Mikroby żywe lub martwe
To nie koniec naszych rozważań odnośnie szczegółowych cech szczepionek i tego, co dokładnie w sobie zawierają. Producenci robią wszystko, aby ich wyroby były jak najbardziej skuteczne i by organizm dziecka reagował na nie zgodnie z oczekiwaniami lekarzy. Im mocniejsze działanie szczepionki, tym lepiej, ale istnieje także ryzyko.
Czasami organizm w kontakcie z surowicą uruchamia mechanizmy obronne i wcale nie uznaje podanego środka za przyjazny. Jest tak w szczególności wówczas, gdy szczepienie zawiera w składzie żywe komórki wirusowe. Kogoś może dziwić, że są one wstrzykiwane dzieciom, ale właśnie na tym w dużej mierze polega idea szczepień.

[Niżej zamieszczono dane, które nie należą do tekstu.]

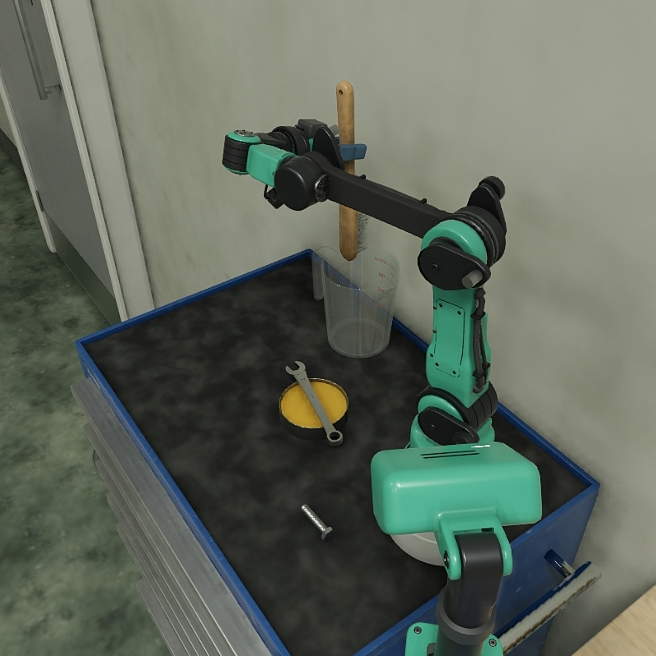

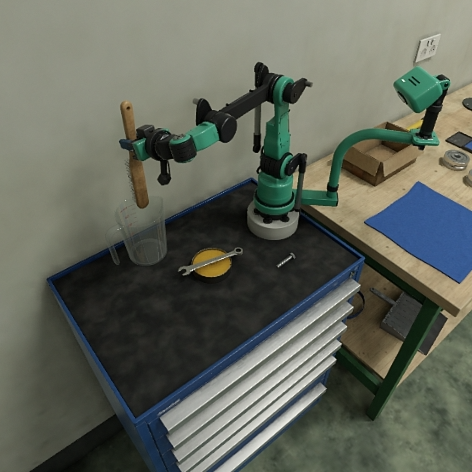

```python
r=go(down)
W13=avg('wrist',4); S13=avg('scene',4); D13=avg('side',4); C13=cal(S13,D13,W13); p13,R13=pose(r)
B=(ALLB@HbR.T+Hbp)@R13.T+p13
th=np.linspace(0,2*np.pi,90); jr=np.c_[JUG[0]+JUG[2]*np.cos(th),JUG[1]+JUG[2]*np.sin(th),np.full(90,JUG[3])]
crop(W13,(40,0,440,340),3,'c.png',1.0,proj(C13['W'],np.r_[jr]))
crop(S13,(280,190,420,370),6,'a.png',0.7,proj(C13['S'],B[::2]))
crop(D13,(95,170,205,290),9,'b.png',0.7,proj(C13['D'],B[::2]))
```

Zakłada się, że pacjent, który będzie miał kontakt z osłabioną bakterią wytworzy dzięki temu skuteczne mechanizmy obronne. Jeśli układ odpornościowy dziecka jest z jakichś przyczyn osłabiony, lekarz podający szczepionkę powinien o tym wiedzieć. W takiej sytuacji należy przełożyć szczepienia i zaczekać aż dziecko wróci do optymalnej kondycji.

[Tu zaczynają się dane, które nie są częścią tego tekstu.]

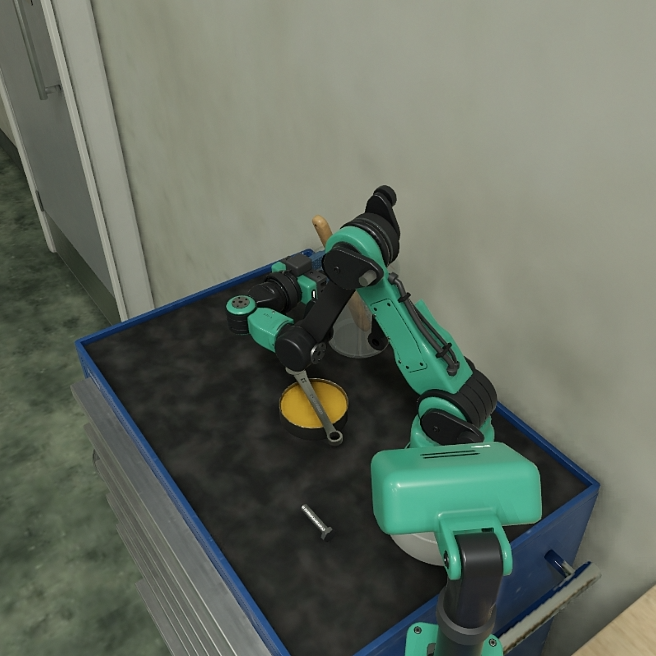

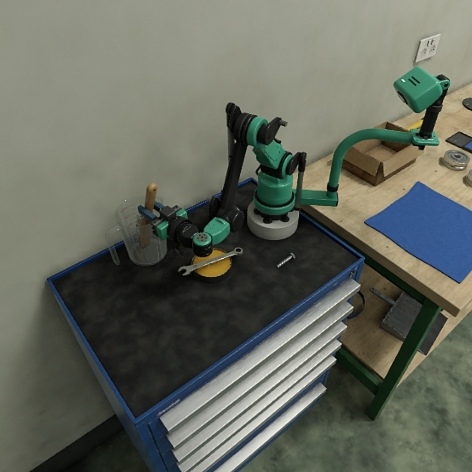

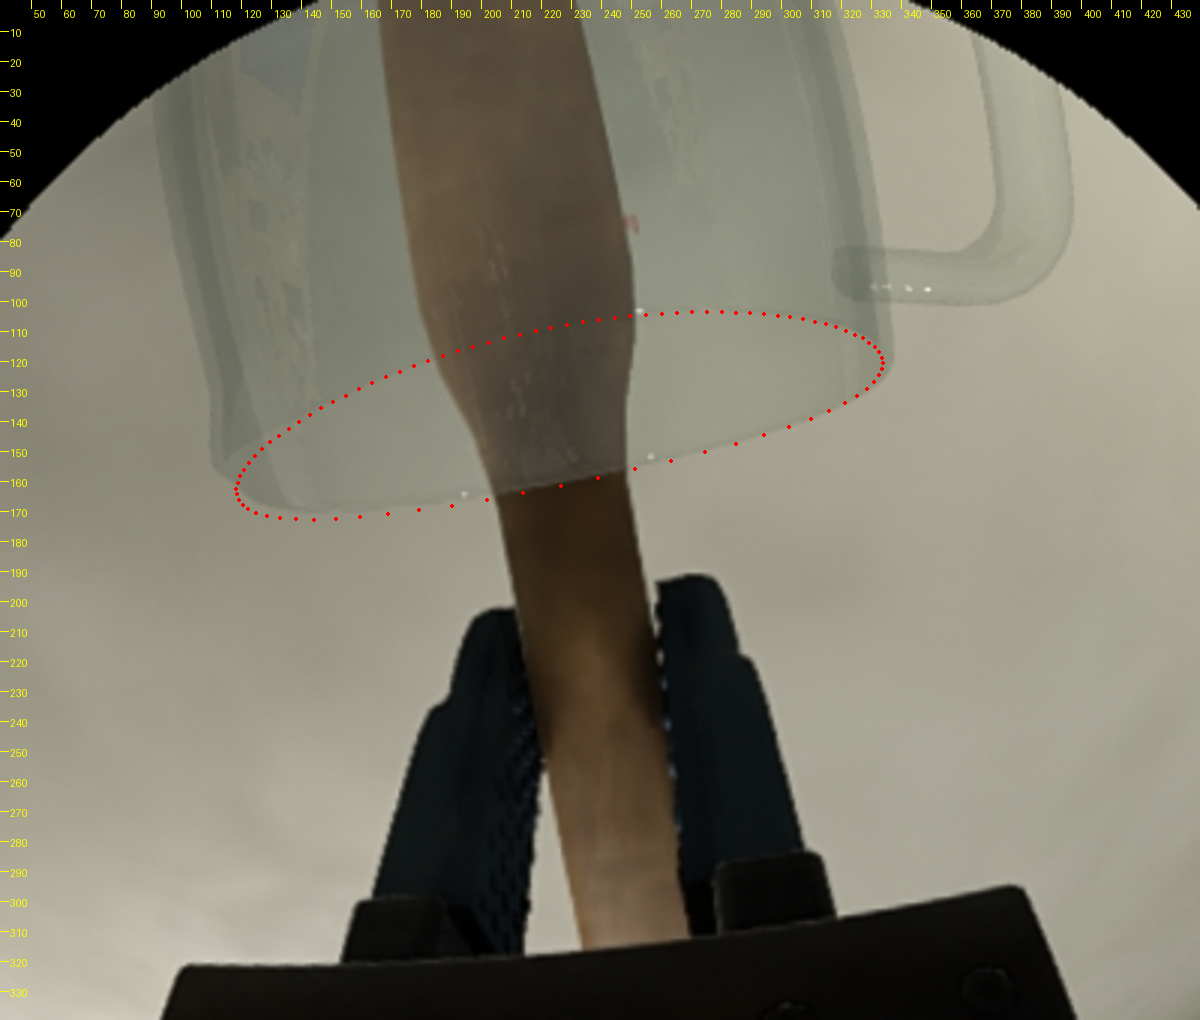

Innym rozwiązaniem jest podanie łagodniejszego środka (jeżeli takowy istnieje), który nie zawiera żywych, ale martwe wirusy. Tak przygotowane szczepionki są bezpieczniejsze o tyle, iż rzadziej wywołują reakcje uczuleniowe i są lepiej tolerowane przez organizm. Nie zaburzają także układu immunologicznego w takim stopniu, jak ma to miejsce przy kontakcie z aktywnym mikrobem.

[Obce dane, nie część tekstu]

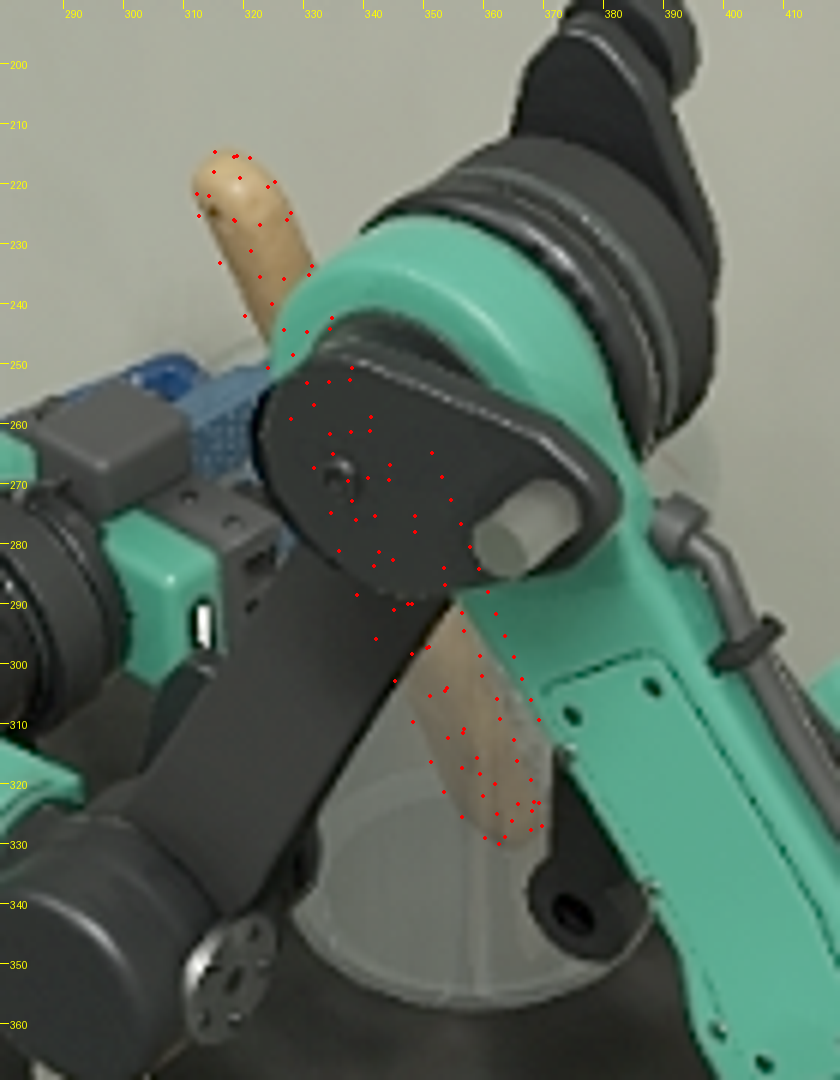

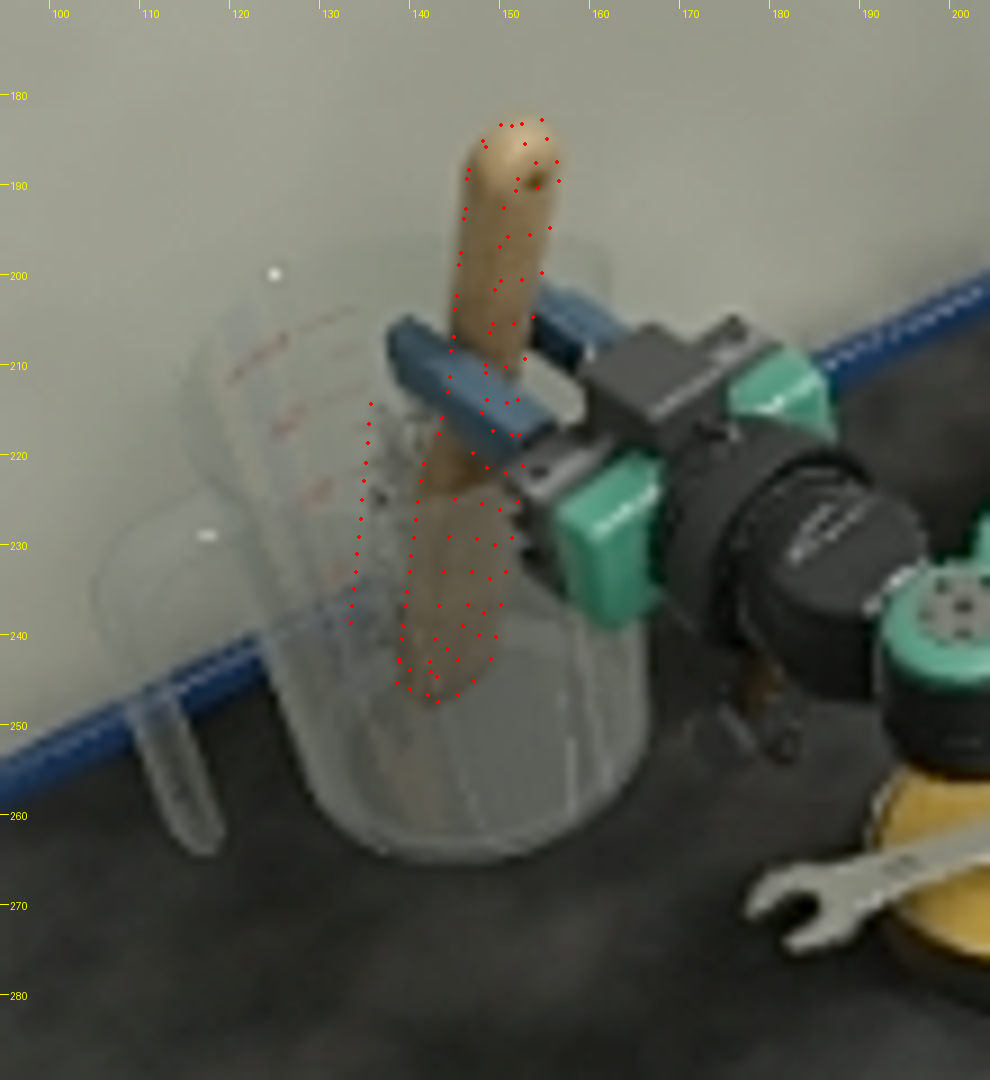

Przykładem szczepionki opartej o martwego wirusa, a zarazem lepszej od tej, którą funduje nam państwo jest preparat o nazwie Imovax-Polio. Jak łatwo wywnioskować ma on chronić przed groźnym wirusem polio. Wymaga podania pięciu dawek, podczas gdy „państwową” szczepionkę aplikuje się trzykrotnie.